Professorships established by the Cluster

Robert Bamler

  Data Science and Machine Learning

Robert Bamler develops approximate algorithms that scale up Bayesian inference to large data sets and powerful probabilistic models. His research provides new tools for natural scientists, highly effective codecs for data compression, and the foundations for a new kind of equitable machine learning in decentralized networks.


Jakob Macke 

  Machine Learning in Science

Our goal is to accelerate scientific discovery using machine learning and artificial intelligence (AI): We develop computational methods that help scientists interpret empirical data and use them gain scientific insights.


Senior Professorship established by the Cluster

Wolfgang Spohn

  Philosophy of Science

Wolfgang Spohn's areas of competence are epistemiology and philosophy of science, with a special focus on logic.

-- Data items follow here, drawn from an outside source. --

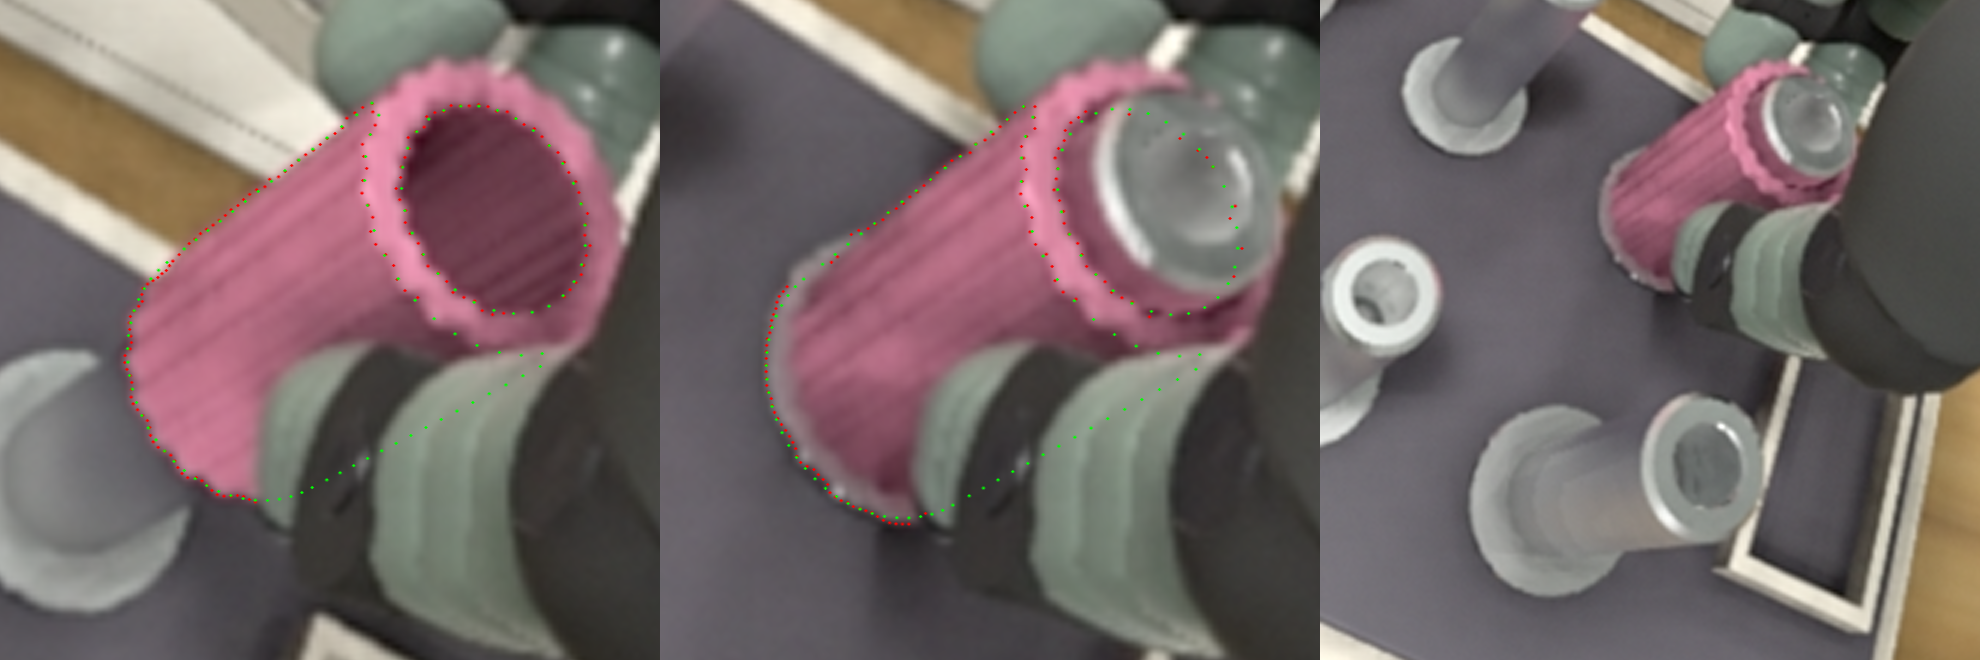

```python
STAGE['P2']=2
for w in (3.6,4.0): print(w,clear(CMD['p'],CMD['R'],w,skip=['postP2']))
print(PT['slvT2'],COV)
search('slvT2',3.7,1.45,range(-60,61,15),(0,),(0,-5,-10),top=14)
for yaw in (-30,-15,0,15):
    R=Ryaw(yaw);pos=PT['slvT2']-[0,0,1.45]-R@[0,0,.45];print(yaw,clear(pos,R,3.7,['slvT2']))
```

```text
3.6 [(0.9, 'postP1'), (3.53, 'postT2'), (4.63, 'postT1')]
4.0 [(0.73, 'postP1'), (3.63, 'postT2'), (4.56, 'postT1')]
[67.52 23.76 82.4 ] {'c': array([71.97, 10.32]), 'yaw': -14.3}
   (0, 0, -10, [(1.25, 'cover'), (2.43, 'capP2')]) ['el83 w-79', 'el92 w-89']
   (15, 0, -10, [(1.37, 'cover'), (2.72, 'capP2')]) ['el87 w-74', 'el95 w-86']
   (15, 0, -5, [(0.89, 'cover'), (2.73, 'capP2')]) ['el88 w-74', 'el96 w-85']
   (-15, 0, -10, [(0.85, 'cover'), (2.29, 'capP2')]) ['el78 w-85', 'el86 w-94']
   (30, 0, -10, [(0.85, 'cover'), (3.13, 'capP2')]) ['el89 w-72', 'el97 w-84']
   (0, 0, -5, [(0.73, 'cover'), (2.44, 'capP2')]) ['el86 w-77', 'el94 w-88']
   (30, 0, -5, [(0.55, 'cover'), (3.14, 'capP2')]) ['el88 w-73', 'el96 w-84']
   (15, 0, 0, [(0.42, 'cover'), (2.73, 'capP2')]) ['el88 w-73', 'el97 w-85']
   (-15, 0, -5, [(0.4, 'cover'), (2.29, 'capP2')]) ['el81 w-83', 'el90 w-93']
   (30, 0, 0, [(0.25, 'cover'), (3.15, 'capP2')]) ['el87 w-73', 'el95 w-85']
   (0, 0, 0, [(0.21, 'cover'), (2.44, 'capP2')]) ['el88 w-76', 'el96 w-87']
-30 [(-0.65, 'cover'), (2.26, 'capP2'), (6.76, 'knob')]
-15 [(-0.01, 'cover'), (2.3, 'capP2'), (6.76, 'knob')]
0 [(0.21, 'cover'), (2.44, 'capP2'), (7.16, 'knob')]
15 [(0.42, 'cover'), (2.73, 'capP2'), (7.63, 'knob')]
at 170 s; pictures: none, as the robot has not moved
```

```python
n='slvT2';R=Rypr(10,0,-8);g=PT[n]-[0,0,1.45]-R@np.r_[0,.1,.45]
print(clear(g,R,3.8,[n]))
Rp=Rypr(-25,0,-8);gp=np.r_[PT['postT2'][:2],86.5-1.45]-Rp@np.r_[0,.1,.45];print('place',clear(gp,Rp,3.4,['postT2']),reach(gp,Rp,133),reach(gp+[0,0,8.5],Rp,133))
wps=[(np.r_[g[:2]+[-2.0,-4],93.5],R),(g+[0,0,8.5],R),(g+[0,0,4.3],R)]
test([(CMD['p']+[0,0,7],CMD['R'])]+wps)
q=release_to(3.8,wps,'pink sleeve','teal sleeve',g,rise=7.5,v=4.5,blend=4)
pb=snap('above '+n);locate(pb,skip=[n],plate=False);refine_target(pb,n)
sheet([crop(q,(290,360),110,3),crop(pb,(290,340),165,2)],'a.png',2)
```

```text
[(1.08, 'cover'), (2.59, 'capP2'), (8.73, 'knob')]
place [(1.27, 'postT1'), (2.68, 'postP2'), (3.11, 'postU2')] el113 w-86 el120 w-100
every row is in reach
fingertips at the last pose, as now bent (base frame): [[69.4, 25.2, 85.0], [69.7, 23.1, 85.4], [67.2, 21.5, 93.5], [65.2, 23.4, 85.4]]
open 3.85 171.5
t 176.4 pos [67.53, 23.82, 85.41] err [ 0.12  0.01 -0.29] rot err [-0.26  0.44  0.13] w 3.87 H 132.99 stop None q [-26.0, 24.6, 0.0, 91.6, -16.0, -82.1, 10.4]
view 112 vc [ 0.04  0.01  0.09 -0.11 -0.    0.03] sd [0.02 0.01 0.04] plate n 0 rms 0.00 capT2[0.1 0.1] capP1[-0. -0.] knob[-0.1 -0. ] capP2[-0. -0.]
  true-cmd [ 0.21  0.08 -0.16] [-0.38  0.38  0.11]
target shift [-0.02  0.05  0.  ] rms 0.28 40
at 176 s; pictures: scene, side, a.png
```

Professorships supported by the Cluster

Manfred Claassen

  Clinical Bioinformatics, Medical Faculty, University of Tübingen

Manfred Claassen uses machine learning for single-cell biology in health and disease.


Stephan Eckstein

  Mathematical Methods in Computer Science, Department of Mathematics, University of Tübingen

Stephan Eckstein works at the intersection of probability theory and machine learning, with a particular focus on statistical distances and efficient computational methods.


Michèle Finck

  Law and Artificial Intelligence, Department of Law, University of Tübingen

Michèle Finck's research focuses on law and artificial intelligence with a particular emphasis on data (protection) law and governance.


Gerard Pons-Moll

  Continuous Learning of Multimodal Data Streams, Department of Computer Science, University of Tübingen

Gerard Pons-Moll's research lies at the intersection of Machine Learning, Computer Vision and Computer Graphics. His goal is to build digital humans that look and behave like real ones.

 


Bob Williamson

  Foundations of Machine Learning Systems

I am interested in understanding and designing machine learning systems as a whole. To that end I am pursuing theoretical questions regarding machine learning problems and how they relate to each other.